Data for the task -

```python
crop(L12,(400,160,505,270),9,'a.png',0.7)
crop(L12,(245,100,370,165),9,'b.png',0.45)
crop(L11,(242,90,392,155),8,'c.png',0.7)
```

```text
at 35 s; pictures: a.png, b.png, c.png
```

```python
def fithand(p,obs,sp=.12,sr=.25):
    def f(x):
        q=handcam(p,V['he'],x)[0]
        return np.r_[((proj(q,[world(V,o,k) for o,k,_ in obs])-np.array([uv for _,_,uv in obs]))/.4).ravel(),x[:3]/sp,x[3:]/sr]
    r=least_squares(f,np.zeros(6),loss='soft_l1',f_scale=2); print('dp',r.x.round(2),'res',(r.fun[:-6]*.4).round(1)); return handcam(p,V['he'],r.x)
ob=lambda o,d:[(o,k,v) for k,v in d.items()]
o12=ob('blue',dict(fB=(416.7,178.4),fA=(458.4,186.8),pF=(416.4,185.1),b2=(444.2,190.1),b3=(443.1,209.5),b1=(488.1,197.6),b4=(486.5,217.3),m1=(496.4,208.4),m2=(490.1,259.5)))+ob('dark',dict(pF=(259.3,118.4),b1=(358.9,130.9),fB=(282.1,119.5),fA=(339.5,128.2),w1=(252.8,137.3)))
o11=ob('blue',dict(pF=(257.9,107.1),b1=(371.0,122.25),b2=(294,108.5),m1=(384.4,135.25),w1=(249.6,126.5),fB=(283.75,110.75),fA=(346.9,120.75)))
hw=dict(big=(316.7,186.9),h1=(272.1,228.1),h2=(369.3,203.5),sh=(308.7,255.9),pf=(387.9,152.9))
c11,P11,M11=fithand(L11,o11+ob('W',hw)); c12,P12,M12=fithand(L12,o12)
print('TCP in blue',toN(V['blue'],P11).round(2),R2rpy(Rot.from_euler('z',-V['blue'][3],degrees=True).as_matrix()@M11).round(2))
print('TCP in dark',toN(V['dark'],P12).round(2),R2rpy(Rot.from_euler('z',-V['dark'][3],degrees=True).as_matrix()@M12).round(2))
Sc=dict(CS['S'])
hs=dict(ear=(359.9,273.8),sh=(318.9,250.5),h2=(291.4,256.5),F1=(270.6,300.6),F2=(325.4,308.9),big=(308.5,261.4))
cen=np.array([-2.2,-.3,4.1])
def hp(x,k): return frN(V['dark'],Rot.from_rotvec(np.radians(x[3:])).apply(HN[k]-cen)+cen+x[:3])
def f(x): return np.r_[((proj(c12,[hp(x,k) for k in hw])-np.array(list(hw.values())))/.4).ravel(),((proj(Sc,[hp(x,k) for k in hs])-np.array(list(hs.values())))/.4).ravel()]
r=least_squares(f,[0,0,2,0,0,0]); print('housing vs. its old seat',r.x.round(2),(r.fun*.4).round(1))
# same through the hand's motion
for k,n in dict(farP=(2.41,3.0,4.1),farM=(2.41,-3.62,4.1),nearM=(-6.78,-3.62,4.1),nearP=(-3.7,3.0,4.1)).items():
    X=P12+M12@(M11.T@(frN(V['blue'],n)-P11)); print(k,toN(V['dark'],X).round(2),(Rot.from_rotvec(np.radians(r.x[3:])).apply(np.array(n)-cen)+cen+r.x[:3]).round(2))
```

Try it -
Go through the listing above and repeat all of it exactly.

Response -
```python
crop(L12,(400,160,505,270),9,'a.png',0.7)
crop(L12,(245,100,370,165),9,'b.png',0.45)
crop(L11,(242,90,392,155),8,'c.png',0.7)
```

```text
at 35 s; pictures: a.png, b.png, c.png
```

```python
def fithand(p,obs,sp=.12,sr=.25):
    def f(x):
        q=handcam(p,V['he'],x)[0]
        return np.r_[((proj(q,[world(V,o,k) for o,k,_ in obs])-np.array([uv for _,_,uv in obs]))/.4).ravel(),x[:3]/sp,x[3:]/sr]
    r=least_squares(f,np.zeros(6),loss='soft_l1',f_scale=2); print('dp',r.x.round(2),'res',(r.fun[:-6]*.4).round(1)); return handcam(p,V['he'],r.x)
ob=lambda o,d:[(o,k,v) for k,v in d.items()]
o12=ob('blue',dict(fB=(416.7,178.4),fA=(458.4,186.8),pF=(416.4,185.1),b2=(444.2,190.1),b3=(443.1,209.5),b1=(488.1,197.6),b4=(486.5,217.3),m1=(496.4,208.4),m2=(490.1,259.5)))+ob('dark',dict(pF=(259.3,118.4),b1=(358.9,130.9),fB=(282.1,119.5),fA=(339.5,128.2),w1=(252.8,137.3)))
o11=ob('blue',dict(pF=(257.9,107.1),b1=(371.0,122.25),b2=(294,108.5),m1=(384.4,135.25),w1=(249.6,126.5),fB=(283.75,110.75),fA=(346.9,120.75)))
hw=dict(big=(316.7,186.9),h1=(272.1,228.1),h2=(369.3,203.5),sh=(308.7,255.9),pf=(387.9,152.9))
c11,P11,M11=fithand(L11,o11+ob('W',hw)); c12,P12,M12=fithand(L12,o12)
print('TCP in blue',toN(V['blue'],P11).round(2),R2rpy(Rot.from_euler('z',-V['blue'][3],degrees=True).as_matrix()@M11).round(2))
print('TCP in dark',toN(V['dark'],P12).round(2),R2rpy(Rot.from_euler('z',-V['dark'][3],degrees=True).as_matrix()@M12).round(2))
Sc=dict(CS['S'])
hs=dict(ear=(359.9,273.8),sh=(318.9,250.5),h2=(291.4,256.5),F1=(270.6,300.6),F2=(325.4,308.9),big=(308.5,261.4))
cen=np.array([-2.2,-.3,4.1])
def hp(x,k): return frN(V['dark'],Rot.from_rotvec(np.radians(x[3:])).apply(HN[k]-cen)+cen+x[:3])
def f(x): return np.r_[((proj(c12,[hp(x,k) for k in hw])-np.array(list(hw.values())))/.4).ravel(),((proj(Sc,[hp(x,k) for k in hs])-np.array(list(hs.values())))/.4).ravel()]
r=least_squares(f,[0,0,2,0,0,0]); print('housing vs. its old seat',r.x.round(2),(r.fun*.4).round(1))
# same through the hand's motion
for k,n in dict(farP=(2.41,3.0,4.1),farM=(2.41,-3.62,4.1),nearM=(-6.78,-3.62,4.1),nearP=(-3.7,3.0,4.1)).items():
    X=P12+M12@(M11.T@(frN(V['blue'],n)-P11)); print(k,toN(V['dark'],X).round(2),(Rot.from_rotvec(np.radians(r.x[3:])).apply(np.array(n)-cen)+cen+r.x[:3]).round(2))
```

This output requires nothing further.